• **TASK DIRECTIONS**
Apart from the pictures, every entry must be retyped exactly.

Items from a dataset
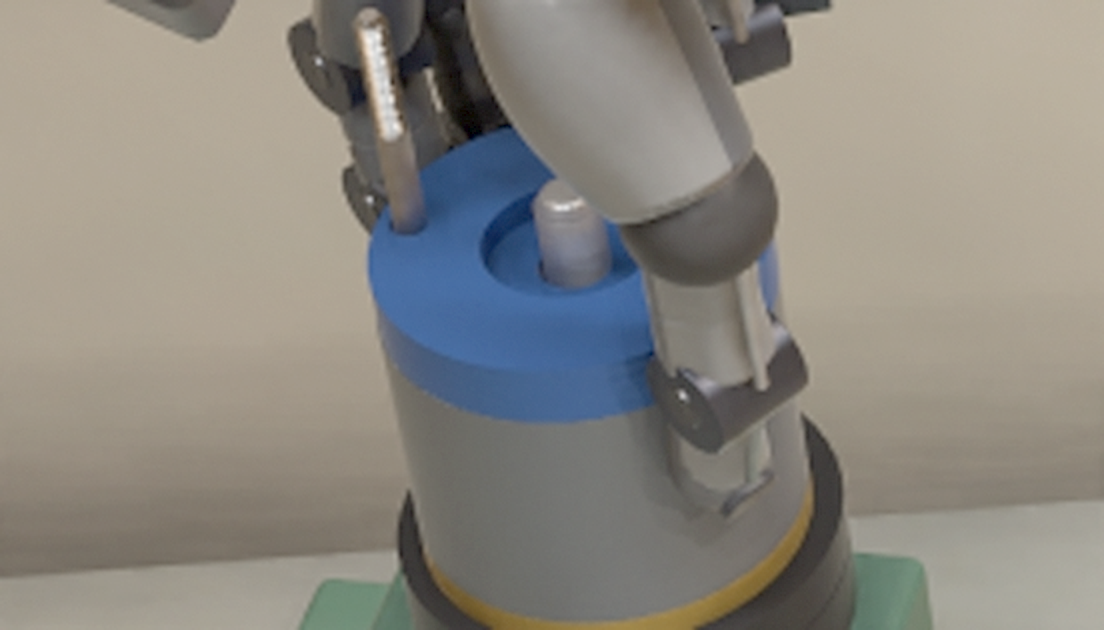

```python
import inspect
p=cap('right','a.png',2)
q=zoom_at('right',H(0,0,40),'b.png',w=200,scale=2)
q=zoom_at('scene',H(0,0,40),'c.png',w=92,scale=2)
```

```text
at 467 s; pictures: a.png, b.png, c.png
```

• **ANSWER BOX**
```python
import inspect
p=cap('right','a.png',2)
q=zoom_at('right',H(0,0,40),'b.png',w=200,scale=2)
q=zoom_at('scene',H(0,0,40),'c.png',w=92,scale=2)
```

```text
at 467 s; pictures: a.png, b.png, c.png
```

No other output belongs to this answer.